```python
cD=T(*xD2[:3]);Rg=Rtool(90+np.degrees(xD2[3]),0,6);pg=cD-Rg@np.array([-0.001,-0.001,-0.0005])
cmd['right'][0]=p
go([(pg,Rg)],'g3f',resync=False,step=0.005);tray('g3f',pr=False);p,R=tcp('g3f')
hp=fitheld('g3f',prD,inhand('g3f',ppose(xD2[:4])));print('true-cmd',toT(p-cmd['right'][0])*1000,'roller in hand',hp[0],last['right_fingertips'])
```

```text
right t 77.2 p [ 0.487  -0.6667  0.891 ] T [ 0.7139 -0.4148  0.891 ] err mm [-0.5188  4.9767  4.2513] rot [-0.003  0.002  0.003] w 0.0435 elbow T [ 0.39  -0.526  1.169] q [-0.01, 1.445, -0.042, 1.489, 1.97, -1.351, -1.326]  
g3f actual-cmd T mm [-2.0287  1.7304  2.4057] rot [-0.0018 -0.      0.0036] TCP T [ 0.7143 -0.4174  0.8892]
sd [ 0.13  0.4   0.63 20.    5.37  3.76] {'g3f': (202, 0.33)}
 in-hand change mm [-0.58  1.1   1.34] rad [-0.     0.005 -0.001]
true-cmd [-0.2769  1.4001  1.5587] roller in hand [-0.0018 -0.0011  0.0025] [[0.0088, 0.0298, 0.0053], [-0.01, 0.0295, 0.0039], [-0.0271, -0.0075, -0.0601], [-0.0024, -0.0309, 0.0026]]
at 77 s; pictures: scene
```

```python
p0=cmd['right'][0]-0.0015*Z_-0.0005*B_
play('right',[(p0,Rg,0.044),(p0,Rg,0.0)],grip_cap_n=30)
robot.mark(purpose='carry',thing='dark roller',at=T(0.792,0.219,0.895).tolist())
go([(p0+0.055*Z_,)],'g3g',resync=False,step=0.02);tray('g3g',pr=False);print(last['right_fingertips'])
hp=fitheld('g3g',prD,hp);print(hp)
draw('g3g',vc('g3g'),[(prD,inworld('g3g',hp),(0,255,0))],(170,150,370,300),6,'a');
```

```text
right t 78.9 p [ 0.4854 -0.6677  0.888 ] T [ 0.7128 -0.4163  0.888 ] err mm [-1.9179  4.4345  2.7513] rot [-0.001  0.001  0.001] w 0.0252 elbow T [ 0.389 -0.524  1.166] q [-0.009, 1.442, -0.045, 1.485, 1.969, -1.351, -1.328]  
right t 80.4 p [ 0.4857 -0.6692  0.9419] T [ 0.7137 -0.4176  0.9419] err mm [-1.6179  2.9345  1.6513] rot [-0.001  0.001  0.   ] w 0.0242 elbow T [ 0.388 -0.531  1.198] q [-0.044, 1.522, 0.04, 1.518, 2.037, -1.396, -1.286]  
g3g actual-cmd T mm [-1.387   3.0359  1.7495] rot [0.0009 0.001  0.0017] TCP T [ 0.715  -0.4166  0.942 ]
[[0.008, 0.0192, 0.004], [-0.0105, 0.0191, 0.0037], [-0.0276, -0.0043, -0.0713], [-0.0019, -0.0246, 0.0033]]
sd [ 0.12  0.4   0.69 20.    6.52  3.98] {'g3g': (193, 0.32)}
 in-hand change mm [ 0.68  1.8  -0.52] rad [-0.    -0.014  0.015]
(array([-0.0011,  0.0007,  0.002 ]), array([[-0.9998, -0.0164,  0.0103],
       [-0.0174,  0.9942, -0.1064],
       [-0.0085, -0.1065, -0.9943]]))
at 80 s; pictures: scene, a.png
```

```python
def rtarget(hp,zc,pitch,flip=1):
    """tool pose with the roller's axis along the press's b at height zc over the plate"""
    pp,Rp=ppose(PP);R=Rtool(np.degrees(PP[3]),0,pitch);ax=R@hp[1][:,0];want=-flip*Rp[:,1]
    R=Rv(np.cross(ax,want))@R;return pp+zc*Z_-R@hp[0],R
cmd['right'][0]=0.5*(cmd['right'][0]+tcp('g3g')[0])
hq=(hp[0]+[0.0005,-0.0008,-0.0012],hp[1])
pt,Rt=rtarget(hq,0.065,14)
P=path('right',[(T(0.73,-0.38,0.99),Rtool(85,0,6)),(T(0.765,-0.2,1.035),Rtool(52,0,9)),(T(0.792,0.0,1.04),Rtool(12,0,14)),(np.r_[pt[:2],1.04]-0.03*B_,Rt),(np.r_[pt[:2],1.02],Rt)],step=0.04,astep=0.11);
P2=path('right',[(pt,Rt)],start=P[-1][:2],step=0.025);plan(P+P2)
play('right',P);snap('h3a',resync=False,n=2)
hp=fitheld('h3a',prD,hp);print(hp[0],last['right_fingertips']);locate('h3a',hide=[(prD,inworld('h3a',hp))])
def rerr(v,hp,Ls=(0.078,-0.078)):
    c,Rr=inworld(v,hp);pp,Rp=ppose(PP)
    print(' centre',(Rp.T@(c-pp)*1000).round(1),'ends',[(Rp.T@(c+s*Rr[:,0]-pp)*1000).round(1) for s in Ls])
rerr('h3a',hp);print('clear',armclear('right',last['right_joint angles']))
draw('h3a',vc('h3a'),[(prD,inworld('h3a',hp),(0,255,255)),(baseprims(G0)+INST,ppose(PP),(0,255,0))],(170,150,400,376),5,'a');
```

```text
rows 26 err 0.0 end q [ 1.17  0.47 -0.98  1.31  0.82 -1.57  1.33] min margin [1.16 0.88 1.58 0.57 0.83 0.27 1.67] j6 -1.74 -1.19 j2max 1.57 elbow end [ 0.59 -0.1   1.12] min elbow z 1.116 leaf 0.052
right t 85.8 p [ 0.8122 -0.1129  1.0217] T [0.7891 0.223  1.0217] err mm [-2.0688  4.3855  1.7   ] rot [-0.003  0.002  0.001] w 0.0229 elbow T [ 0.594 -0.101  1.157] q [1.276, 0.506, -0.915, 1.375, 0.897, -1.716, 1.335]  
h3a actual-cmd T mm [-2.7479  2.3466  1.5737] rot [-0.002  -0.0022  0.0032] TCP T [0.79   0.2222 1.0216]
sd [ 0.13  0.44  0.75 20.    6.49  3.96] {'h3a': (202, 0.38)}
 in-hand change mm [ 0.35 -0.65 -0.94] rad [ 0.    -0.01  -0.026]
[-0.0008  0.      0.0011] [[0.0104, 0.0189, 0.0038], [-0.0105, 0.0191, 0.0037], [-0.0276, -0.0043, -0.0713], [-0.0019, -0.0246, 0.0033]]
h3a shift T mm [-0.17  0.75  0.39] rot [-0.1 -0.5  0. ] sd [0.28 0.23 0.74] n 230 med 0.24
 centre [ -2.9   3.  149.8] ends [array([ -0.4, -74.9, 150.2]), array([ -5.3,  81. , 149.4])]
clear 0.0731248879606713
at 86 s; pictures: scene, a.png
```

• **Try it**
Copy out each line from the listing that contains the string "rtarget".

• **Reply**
def rtarget(hp,zc,pitch,flip=1):
pt,Rt=rtarget(hq,0.065,14)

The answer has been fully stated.